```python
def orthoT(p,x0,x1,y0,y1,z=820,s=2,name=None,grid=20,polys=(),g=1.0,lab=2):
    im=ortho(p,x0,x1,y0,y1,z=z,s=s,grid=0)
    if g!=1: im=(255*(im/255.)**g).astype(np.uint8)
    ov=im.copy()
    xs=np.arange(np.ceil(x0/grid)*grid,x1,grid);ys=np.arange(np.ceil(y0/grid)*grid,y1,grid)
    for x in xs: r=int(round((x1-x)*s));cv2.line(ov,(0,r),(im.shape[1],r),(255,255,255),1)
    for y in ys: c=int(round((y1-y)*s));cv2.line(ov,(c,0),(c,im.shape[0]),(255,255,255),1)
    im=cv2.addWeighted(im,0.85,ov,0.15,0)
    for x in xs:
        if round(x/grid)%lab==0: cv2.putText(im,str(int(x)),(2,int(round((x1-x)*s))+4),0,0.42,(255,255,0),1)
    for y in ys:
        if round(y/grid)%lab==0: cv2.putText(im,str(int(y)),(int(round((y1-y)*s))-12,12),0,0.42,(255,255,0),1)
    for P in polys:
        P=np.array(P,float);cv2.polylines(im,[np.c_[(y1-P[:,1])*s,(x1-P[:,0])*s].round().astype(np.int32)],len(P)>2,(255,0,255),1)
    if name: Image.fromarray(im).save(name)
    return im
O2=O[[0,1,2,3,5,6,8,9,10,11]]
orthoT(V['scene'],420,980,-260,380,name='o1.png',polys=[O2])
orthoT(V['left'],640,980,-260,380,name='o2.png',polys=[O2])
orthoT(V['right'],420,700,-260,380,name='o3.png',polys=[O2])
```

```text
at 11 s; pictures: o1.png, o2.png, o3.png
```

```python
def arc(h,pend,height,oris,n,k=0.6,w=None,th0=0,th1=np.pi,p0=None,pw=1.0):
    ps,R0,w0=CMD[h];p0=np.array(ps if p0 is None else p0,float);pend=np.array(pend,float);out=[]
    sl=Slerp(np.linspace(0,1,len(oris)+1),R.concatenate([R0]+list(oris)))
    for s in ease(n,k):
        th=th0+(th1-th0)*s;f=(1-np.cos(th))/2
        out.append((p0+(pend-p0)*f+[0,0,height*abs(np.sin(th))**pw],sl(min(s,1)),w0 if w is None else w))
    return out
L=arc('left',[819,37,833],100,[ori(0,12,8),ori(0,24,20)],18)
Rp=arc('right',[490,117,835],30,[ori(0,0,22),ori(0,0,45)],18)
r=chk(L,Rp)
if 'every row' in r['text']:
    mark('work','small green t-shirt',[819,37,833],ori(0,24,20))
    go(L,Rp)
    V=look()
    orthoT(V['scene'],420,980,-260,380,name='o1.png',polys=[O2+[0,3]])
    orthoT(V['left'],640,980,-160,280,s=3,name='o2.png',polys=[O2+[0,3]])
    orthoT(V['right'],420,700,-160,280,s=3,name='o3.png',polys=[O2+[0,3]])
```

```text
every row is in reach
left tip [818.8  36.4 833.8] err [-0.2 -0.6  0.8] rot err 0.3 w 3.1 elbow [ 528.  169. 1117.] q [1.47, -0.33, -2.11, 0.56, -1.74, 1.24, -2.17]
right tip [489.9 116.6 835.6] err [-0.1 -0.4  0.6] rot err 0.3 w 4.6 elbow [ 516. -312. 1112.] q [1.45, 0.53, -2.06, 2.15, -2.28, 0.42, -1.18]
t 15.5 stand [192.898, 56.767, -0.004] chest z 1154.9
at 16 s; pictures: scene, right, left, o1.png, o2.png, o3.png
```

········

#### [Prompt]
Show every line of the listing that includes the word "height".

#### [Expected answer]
def arc(h,pend,height,oris,n,k=0.6,w=None,th0=0,th1=np.pi,p0=None,pw=1.0):
        out.append((p0+(pend-p0)*f+[0,0,height*abs(np.sin(th))**pw],sl(min(s,1)),w0 if w is None else w))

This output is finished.